С диссертацией можно ознакомиться в библиотеке ЦИУ —
6-й этаж.
Первые страницы тетрадки медицинский студент Московского университета заполнял виршами в стиле «на память тебе, дорогая, хочу я стихи написать, чтоб, этот альбом открывая, могла ты меня вспоминать». Потом уже, читая мамины альбомы, нашел я родственное творение Оли Б. – помнишь: «На первой страничке альбома излагаю я память свою, чтобы добрая девочка Леля не забыла подругу свою»? Дальше в дедовой тетрадке по голубому шли черные кружевные строчки:
Всевышний действительно поскупился на силу поэтического дарования для дедушки Семена.

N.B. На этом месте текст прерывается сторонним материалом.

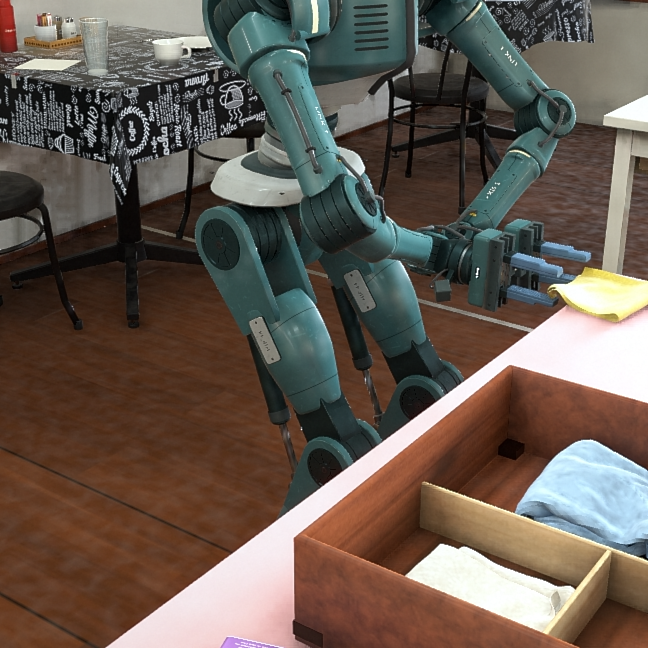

Может быть, сознавая это, несколькими страницами и тремя годами позже, все еще студент, но уже официальный жених Гени-Гитл Ямпольской, он перешел на столь же эмоциональную прозу. «Где любовь? Где тот бурный порыв, – писал дед, – что как горный поток… Он стекает с горы, и не ведает он, на тот ли утес, на другой ли обрыв – все равно ведь ему… Он бежит… и шумит… И, свергаясь со скал, рассказать может он, как я жил, как страдал… Он бежит… и шумит… и ревет…»

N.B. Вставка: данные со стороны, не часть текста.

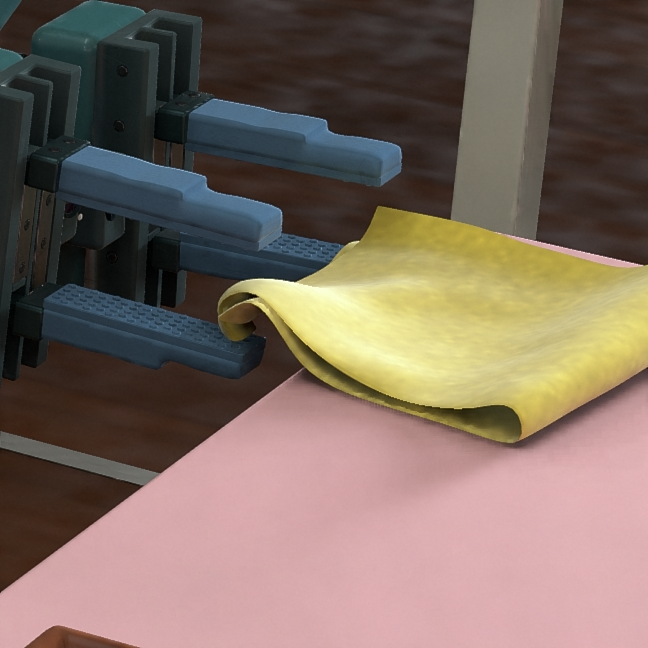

Песнями душу свою я б открыл,
Грусть и страданья в мотив перелил,
В песне, быть может, я понят бы был…
Так не дал Всевышний мне голоса сил!
Это дословный текст, датированный 1911 годом, вторым октября, с указанием – в скобках – (В комнате Лизы). Кто такая Лиза, я не смог выяснить, возможно, родственница, но фотографию всех троих, деда, бабушки и Лизы, нашел в прихваченном с тетрадкой конверте: слева Лиза, длинное уныло-одухотворенное лицо и пенсне на шнурочке; в центре Женя с пышными волосами, подбородок опирается на два кулачка, поставленные друг на друга, глаза скошены в сторону Шимона; тот – усат, красив, студенческая тужурка расстегнута, глядит исподлобья.

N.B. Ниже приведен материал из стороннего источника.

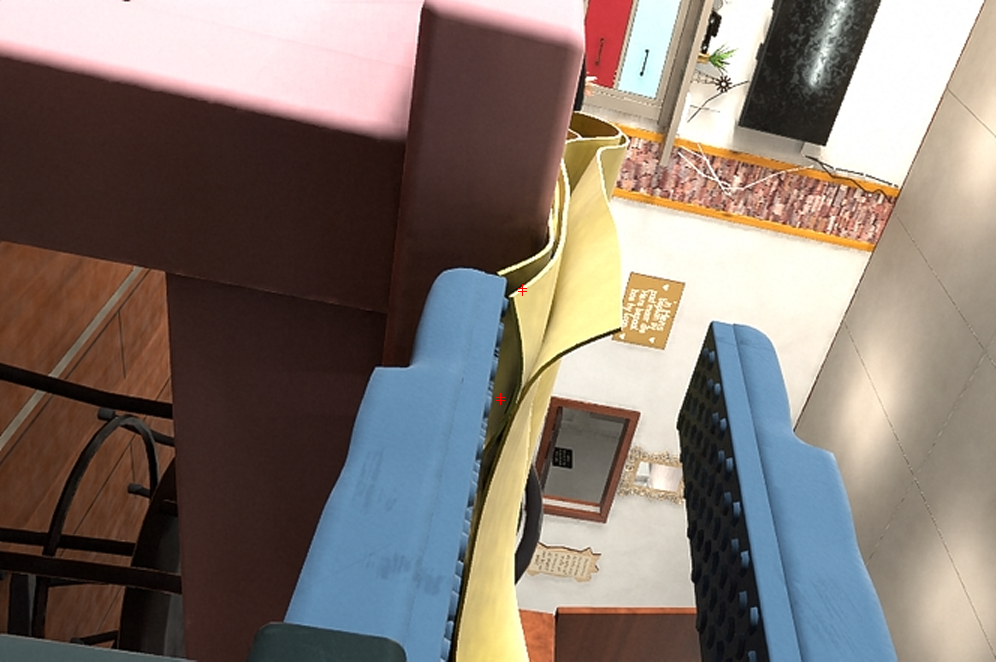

Очередная запись посвящена окончанию университета. Обретение степени «лекаря с отличием со всеми правами и примуществами, поименованными в Высочайше утвержденном мнении Государственного Совета и в Уставе Университетов 1884 года» имело место 28 ноября 1913 года и непосредственно предшествовало заключению счастливого брака и получению места ординатора Крестовоздвиженской больницы. Дедушкин диплом я отыскал в том же пакете, где фотографию с Лизой. По всем почти предметам Семен Михелевич Затуловский заслужил оценку «весьма удовлетворительно», оплошав только по «фармакогнозии и фармакологии с рецептурой и учением о минеральных водах», оцененными «удовлетворительно» без «весьма». А на обороте диплома был напечатан текст «Факультетского обещания», Гиппократовой клятвы того времени:
Принимая с глубокой признательностью даруемые мне наукой права врача и постигая всю важность обязанностей, возлагаемых на меня сим званием, я даю обещание в течение всей своей жизни ничем не помрачать чести сословия, в которое ныне вступаю. Обещаю во всякое время помогать, по лучшему моему разумению, прибегающим к моему пособию страждущим, свято хранить вверяемые мне семейные тайны и не употреблять во зло оказываемого мне доверия. Обещаю продолжать изучать врачебную науку и способствовать всеми своими силами ее процветанию, сообщая ученому свету все, что открою. Обещаю не заниматься приготовлением и продажей тайных средств. Обещаю быть справедливым к своим сотоварищам-врачам и не оскорблять их личности; однако же, если бы того потребовала польза больного, говорить правду прямо и без лицеприятия. В важных случаях обещаю прибегать к советам врачей, более меня сведущих и опытных; когда же сам буду призван на совещание, буду по совести отдавать справедливость их заслугам и стараниям.